-8x^{2}+19x-1=0

All equations of the form ax^{2}+bx+c=0 can be solved using the quadratic formula: \frac{-b±\sqrt{b^{2}-4ac}}{2a}. The quadratic formula gives two solutions, one when ± is addition and one when it is subtraction.

x=\frac{-19±\sqrt{19^{2}-4\left(-8\right)\left(-1\right)}}{2\left(-8\right)}

This equation is in standard form: ax^{2}+bx+c=0. Substitute -8 for a, 19 for b, and -1 for c in the quadratic formula, \frac{-b±\sqrt{b^{2}-4ac}}{2a}.

x=\frac{-19±\sqrt{361-4\left(-8\right)\left(-1\right)}}{2\left(-8\right)}

Square 19.

x=\frac{-19±\sqrt{361+32\left(-1\right)}}{2\left(-8\right)}

Multiply -4 times -8.

x=\frac{-19±\sqrt{361-32}}{2\left(-8\right)}

Multiply 32 times -1.

x=\frac{-19±\sqrt{329}}{2\left(-8\right)}

Add 361 to -32.

x=\frac{-19±\sqrt{329}}{-16}

Multiply 2 times -8.

x=\frac{\sqrt{329}-19}{-16}

Now solve the equation x=\frac{-19±\sqrt{329}}{-16} when ± is plus. Add -19 to \sqrt{329}.

x=\frac{19-\sqrt{329}}{16}

Divide -19+\sqrt{329} by -16.

x=\frac{-\sqrt{329}-19}{-16}

Now solve the equation x=\frac{-19±\sqrt{329}}{-16} when ± is minus. Subtract \sqrt{329} from -19.

x=\frac{\sqrt{329}+19}{16}

Divide -19-\sqrt{329} by -16.

x=\frac{19-\sqrt{329}}{16} x=\frac{\sqrt{329}+19}{16}

The equation is now solved.

-8x^{2}+19x-1=0

Quadratic equations such as this one can be solved by completing the square. In order to complete the square, the equation must first be in the form x^{2}+bx=c.

-8x^{2}+19x-1-\left(-1\right)=-\left(-1\right)

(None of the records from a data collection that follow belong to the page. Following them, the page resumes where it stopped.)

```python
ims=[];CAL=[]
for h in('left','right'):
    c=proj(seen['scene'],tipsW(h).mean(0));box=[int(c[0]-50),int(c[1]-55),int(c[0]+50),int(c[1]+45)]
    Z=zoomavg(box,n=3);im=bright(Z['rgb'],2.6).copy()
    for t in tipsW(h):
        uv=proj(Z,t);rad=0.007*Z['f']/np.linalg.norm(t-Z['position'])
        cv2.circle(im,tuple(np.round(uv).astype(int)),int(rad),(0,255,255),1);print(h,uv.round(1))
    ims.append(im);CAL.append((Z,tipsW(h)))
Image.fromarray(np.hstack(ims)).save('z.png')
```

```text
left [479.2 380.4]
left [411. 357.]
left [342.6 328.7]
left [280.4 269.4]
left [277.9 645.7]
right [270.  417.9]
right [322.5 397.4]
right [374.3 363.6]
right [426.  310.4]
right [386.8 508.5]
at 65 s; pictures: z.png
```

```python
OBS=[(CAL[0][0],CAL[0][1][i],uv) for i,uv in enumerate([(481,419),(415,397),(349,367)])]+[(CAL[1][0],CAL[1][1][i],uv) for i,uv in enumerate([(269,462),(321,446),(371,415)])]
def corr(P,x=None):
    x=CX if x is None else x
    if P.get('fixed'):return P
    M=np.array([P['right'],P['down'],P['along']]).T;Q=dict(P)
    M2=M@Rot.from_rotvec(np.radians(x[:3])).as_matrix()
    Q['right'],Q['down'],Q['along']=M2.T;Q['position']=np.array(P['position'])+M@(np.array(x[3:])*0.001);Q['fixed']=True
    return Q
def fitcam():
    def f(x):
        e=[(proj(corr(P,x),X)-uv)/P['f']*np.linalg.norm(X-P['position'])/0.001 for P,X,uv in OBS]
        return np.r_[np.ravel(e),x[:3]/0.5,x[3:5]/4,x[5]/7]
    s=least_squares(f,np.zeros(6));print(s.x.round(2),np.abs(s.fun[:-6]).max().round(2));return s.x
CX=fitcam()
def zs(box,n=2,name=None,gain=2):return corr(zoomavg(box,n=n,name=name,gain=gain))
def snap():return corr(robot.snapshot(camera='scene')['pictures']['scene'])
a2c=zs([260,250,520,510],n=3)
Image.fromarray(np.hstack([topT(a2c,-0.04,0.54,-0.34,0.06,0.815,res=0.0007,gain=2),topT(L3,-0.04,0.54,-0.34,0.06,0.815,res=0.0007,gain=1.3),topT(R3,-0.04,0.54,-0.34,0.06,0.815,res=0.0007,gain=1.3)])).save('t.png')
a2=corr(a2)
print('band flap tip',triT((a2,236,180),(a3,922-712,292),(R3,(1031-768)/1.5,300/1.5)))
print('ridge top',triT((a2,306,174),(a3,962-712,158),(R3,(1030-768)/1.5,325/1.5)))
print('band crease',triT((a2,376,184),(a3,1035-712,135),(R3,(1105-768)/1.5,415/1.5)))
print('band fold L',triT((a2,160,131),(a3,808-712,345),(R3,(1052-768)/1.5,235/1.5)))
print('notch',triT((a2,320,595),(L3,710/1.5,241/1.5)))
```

Add 1 to both sides of the equation.

-8x^{2}+19x=-\left(-1\right)

Subtracting -1 from itself leaves 0.

-8x^{2}+19x=1

Subtract -1 from 0.

\frac{-8x^{2}+19x}{-8}=\frac{1}{-8}

Divide both sides by -8.

x^{2}+\frac{19}{-8}x=\frac{1}{-8}

Dividing by -8 undoes the multiplication by -8.

x^{2}-\frac{19}{8}x=\frac{1}{-8}

Divide 19 by -8.

x^{2}-\frac{19}{8}x=-\frac{1}{8}

Divide 1 by -8.

x^{2}-\frac{19}{8}x+\left(-\frac{19}{16}\right)^{2}=-\frac{1}{8}+\left(-\frac{19}{16}\right)^{2}

Divide -\frac{19}{8}, the coefficient of the x term, by 2 to get -\frac{19}{16}. Then add the square of -\frac{19}{16} to both sides of the equation. This step makes the left hand side of the equation a perfect square.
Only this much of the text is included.